Four people have died from yellow fever in the metropolitan region of São Paulo since December, with the current outbreak showing no signs of slowing down. According to data released by the World Health Organization, 779 people in Brazil were diagnosed with the disease between December 2016 and August 2017, and 262 died. Preventive vaccination, which has been promoted nationwide, can help to avoid an even greater number of deaths, but such campaigns rely partly on information provided by another population: wild primates. Also susceptible to the disease, primate deaths can signal the arrival of the virus in a given region.

Nearly 20 years ago, the Ministry of Health proposed a strategy of monitoring primate deaths to identify new transmission areas.
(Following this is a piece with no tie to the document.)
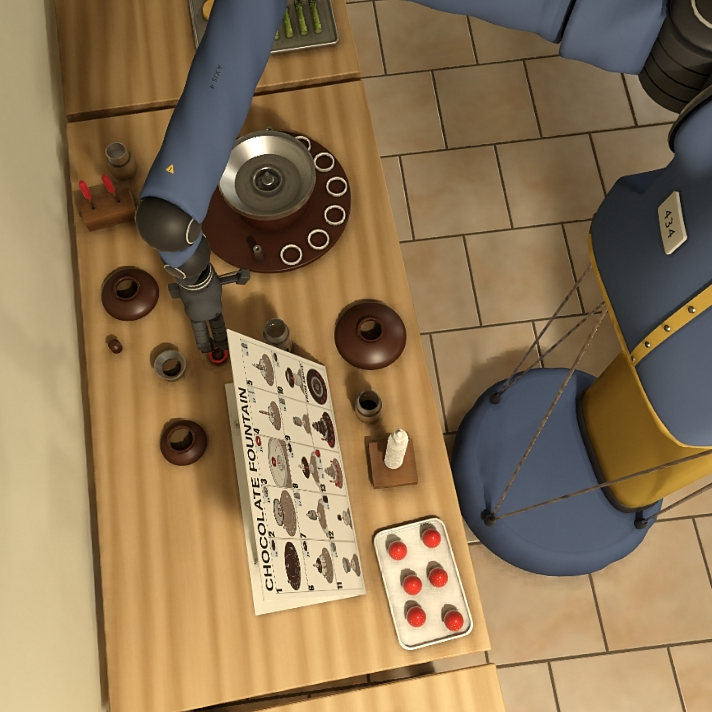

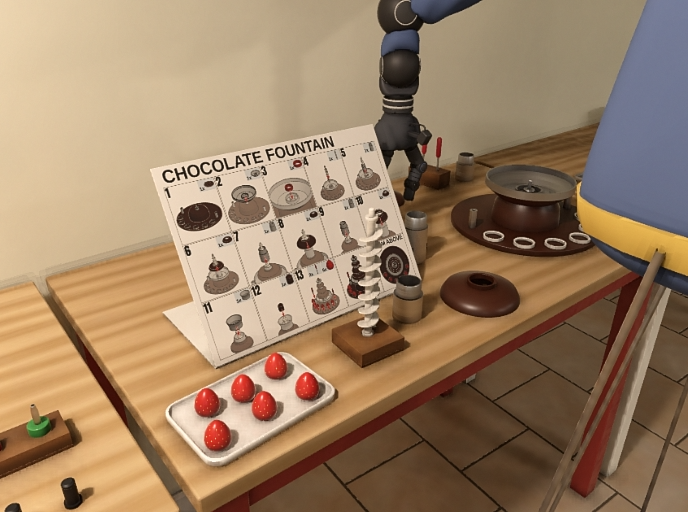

This approach has made it possible to adopt preventive measures, such as vaccination of the human population (there is no vaccine for the animals) or closure of forested parks. International organizations recommend vaccination of all residents within a 30-kilometer radius of locations where dead animals are identified.

This issue’s cover story offers a case study of the strategy adopted in São Paulo, which coordinates a number of public services, including the Endemic Disease Control Department (SUCEN), Adolfo Lutz Institute, various state agencies, and the Wildlife Management and Conservation Center for the city of São Paulo.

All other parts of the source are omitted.